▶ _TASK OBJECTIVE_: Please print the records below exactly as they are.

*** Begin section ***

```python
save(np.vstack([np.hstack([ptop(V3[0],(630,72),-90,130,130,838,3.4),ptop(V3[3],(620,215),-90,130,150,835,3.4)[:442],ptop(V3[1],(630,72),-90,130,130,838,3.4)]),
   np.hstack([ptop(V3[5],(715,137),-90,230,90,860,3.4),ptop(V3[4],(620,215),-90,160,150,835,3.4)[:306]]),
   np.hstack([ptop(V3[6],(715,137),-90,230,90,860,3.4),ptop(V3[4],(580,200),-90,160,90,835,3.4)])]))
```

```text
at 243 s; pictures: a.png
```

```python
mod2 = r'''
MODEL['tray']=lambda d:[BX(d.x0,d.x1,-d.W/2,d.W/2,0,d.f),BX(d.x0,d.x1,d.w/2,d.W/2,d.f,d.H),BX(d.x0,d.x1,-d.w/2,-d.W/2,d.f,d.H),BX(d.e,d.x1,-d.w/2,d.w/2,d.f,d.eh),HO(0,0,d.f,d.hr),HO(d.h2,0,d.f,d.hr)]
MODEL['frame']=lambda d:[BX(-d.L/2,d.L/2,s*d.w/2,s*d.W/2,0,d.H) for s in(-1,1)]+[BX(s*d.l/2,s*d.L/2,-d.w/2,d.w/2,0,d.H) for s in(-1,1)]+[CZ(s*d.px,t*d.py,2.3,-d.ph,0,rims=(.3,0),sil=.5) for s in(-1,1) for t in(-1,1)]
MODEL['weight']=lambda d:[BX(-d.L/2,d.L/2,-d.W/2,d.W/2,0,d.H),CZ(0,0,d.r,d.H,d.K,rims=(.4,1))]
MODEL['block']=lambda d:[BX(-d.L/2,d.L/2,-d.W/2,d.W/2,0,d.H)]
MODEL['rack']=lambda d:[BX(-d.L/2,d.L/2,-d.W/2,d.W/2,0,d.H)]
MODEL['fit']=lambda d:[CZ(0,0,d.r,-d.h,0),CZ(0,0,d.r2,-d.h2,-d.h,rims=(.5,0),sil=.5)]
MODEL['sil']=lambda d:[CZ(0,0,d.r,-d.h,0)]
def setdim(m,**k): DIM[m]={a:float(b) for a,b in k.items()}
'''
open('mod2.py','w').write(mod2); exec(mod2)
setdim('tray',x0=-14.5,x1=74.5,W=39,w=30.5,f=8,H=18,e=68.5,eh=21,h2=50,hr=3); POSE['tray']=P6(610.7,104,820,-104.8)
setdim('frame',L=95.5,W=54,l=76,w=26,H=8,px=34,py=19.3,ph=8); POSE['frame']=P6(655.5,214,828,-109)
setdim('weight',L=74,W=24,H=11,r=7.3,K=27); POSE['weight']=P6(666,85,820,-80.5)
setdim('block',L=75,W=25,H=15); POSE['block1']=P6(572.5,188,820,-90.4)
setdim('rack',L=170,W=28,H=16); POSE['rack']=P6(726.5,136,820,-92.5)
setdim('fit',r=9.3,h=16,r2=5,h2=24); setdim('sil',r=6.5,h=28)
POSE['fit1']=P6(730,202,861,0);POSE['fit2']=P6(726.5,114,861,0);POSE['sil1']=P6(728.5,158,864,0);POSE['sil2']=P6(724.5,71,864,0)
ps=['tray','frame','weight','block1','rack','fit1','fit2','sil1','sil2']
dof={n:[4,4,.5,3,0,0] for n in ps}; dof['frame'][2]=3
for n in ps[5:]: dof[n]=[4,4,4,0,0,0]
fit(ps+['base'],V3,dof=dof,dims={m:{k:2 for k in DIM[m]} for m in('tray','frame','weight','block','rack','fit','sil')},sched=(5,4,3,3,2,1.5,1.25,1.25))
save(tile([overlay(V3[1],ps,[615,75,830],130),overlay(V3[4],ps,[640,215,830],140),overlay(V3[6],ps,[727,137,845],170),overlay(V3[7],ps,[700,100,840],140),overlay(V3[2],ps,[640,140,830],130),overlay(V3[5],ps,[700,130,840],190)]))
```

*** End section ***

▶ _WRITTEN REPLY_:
```python
save(np.vstack([np.hstack([ptop(V3[0],(630,72),-90,130,130,838,3.4),ptop(V3[3],(620,215),-90,130,150,835,3.4)[:442],ptop(V3[1],(630,72),-90,130,130,838,3.4)]),
   np.hstack([ptop(V3[5],(715,137),-90,230,90,860,3.4),ptop(V3[4],(620,215),-90,160,150,835,3.4)[:306]]),
   np.hstack([ptop(V3[6],(715,137),-90,230,90,860,3.4),ptop(V3[4],(580,200),-90,160,90,835,3.4)])]))
```

```text
at 243 s; pictures: a.png
```

```python
mod2 = r'''
MODEL['tray']=lambda d:[BX(d.x0,d.x1,-d.W/2,d.W/2,0,d.f),BX(d.x0,d.x1,d.w/2,d.W/2,d.f,d.H),BX(d.x0,d.x1,-d.w/2,-d.W/2,d.f,d.H),BX(d.e,d.x1,-d.w/2,d.w/2,d.f,d.eh),HO(0,0,d.f,d.hr),HO(d.h2,0,d.f,d.hr)]
MODEL['frame']=lambda d:[BX(-d.L/2,d.L/2,s*d.w/2,s*d.W/2,0,d.H) for s in(-1,1)]+[BX(s*d.l/2,s*d.L/2,-d.w/2,d.w/2,0,d.H) for s in(-1,1)]+[CZ(s*d.px,t*d.py,2.3,-d.ph,0,rims=(.3,0),sil=.5) for s in(-1,1) for t in(-1,1)]
MODEL['weight']=lambda d:[BX(-d.L/2,d.L/2,-d.W/2,d.W/2,0,d.H),CZ(0,0,d.r,d.H,d.K,rims=(.4,1))]
MODEL['block']=lambda d:[BX(-d.L/2,d.L/2,-d.W/2,d.W/2,0,d.H)]
MODEL['rack']=lambda d:[BX(-d.L/2,d.L/2,-d.W/2,d.W/2,0,d.H)]
MODEL['fit']=lambda d:[CZ(0,0,d.r,-d.h,0),CZ(0,0,d.r2,-d.h2,-d.h,rims=(.5,0),sil=.5)]
MODEL['sil']=lambda d:[CZ(0,0,d.r,-d.h,0)]
def setdim(m,**k): DIM[m]={a:float(b) for a,b in k.items()}
'''
open('mod2.py','w').write(mod2); exec(mod2)
setdim('tray',x0=-14.5,x1=74.5,W=39,w=30.5,f=8,H=18,e=68.5,eh=21,h2=50,hr=3); POSE['tray']=P6(610.7,104,820,-104.8)
setdim('frame',L=95.5,W=54,l=76,w=26,H=8,px=34,py=19.3,ph=8); POSE['frame']=P6(655.5,214,828,-109)
setdim('weight',L=74,W=24,H=11,r=7.3,K=27); POSE['weight']=P6(666,85,820,-80.5)
setdim('block',L=75,W=25,H=15); POSE['block1']=P6(572.5,188,820,-90.4)
setdim('rack',L=170,W=28,H=16); POSE['rack']=P6(726.5,136,820,-92.5)
setdim('fit',r=9.3,h=16,r2=5,h2=24); setdim('sil',r=6.5,h=28)
POSE['fit1']=P6(730,202,861,0);POSE['fit2']=P6(726.5,114,861,0);POSE['sil1']=P6(728.5,158,864,0);POSE['sil2']=P6(724.5,71,864,0)
ps=['tray','frame','weight','block1','rack','fit1','fit2','sil1','sil2']
dof={n:[4,4,.5,3,0,0] for n in ps}; dof['frame'][2]=3
for n in ps[5:]: dof[n]=[4,4,4,0,0,0]
fit(ps+['base'],V3,dof=dof,dims={m:{k:2 for k in DIM[m]} for m in('tray','frame','weight','block','rack','fit','sil')},sched=(5,4,3,3,2,1.5,1.25,1.25))
save(tile([overlay(V3[1],ps,[615,75,830],130),overlay(V3[4],ps,[640,215,830],140),overlay(V3[6],ps,[727,137,845],170),overlay(V3[7],ps,[700,100,840],140),overlay(V3[2],ps,[640,140,830],130),overlay(V3[5],ps,[700,130,840],190)]))
```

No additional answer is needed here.